The French Language
Wednesday, May 2, 2007 at 1:11PM For those of you who don't know me well, it may interest you to learn that I am bilingual (French being my second language) and that I am a hopelessly devoted francophile.
I pass a surprising amount of an average week speaking or reading French, have a pretty healthy network of friends and "colleagues" who are francophones, and I take any opportunity I can to take in French movies and plays, spend time in Montreal, or heave myself over to France (I hope to spend a couple or three days in Paris in about three weeks on my way to Reboot 9 in Copenhagen).
Anyway, tomorrow night I am going to a lecture / discussion with a francophone friend, la belle Isabelle, on a relatively new book titled The Story Of French, a book I almost bought when I was in Montreal two weeks ago.
Some additional interesting facts about French:
FACTS ABOUT FRENCH (For those interested in facts and figures)
from The Story of French
GLOBAL STATUS
French is second only to English for the number of countries where it has official status – 33 as opposed to 45.
And the number of countries that are members of the Francophonie is equal that of the Commonwealth, at 53.
French is also the only language, with English, that is taught in every country of the world,
with 100 million students and 2 million teachers – 20 % of whom outside of francophone countries.
French is still a working language of the UN, the EU and dozens of international organizations
including the International Red Cross committee, Doctors without Borders, and the International Labour Organization.
Francophone countries form an important bloc in the UN, the EU, the African Union and the Arab League.
Two G-8 countries (France and Canada) and six European countries (France, Belgium, Switzerland, Romania,
Luxemburg, Monaco) are fully or partly French-speaking.
LANGUAGE
About a third to a half of basic English words come from French, including pedigree, surf, view, strive,
challenge, pride, staunch, mayday and war. (IMO, those are poor choices of examples, and there are so very many words that are clearly from the same root in both languages).
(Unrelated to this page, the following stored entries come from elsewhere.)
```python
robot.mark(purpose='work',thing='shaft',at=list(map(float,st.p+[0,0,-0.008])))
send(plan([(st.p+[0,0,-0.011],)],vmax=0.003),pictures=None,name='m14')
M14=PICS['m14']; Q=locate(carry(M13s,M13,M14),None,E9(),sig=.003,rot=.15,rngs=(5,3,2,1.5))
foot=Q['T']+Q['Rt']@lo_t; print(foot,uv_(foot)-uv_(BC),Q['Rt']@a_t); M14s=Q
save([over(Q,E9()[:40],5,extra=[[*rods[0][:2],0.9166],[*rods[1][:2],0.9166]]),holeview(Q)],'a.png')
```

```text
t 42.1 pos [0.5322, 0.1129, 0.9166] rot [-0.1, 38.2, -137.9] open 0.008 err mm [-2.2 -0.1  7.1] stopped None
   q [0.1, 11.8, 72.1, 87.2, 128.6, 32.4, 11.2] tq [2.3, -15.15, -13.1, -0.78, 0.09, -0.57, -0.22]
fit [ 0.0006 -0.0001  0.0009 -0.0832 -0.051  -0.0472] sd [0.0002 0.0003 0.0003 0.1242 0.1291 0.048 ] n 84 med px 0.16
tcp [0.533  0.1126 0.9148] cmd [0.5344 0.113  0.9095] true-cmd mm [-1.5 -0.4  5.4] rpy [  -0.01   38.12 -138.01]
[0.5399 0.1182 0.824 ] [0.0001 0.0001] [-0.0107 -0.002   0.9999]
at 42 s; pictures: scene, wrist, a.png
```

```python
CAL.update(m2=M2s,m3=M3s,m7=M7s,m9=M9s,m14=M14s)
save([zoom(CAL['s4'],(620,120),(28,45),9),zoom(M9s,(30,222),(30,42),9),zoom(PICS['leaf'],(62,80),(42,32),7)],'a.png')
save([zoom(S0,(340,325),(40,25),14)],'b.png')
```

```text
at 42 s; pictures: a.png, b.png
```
French has more than a million words and 5000 new ones are created every year.
IN CANADA
Canada is one of the few countries that uses the Common Law in French, and Quebec’s language protection
measures have been a model for policy in Spain, France, Brazil, and 33 US States.
In Canada, 300 000 children are enrolled in French immersion programs.
IN AMERICA
There are eight million francophones living in North America, and most are descendents of
only 10 000 original French colonists (my clarification - most of these people are of course in Quebec, with smatterings in Nova Scotia and Louisiana).
In the United States, French is the number four native language and
the second most taught second language after Spanish.
The main centers of French in the United States are New England, Louisiana, California and Florida (New England ... a few francophones in New Hampshire and Maine from back when boundaries were less clear, some diplomats and professionals in NYC and Boston, ex-pats from the Montreal film industry in Hollywood, and a (pretty large) bunch of what are euphemistically called "snowbirds" (escapees from the winters of Quebec) in Florida).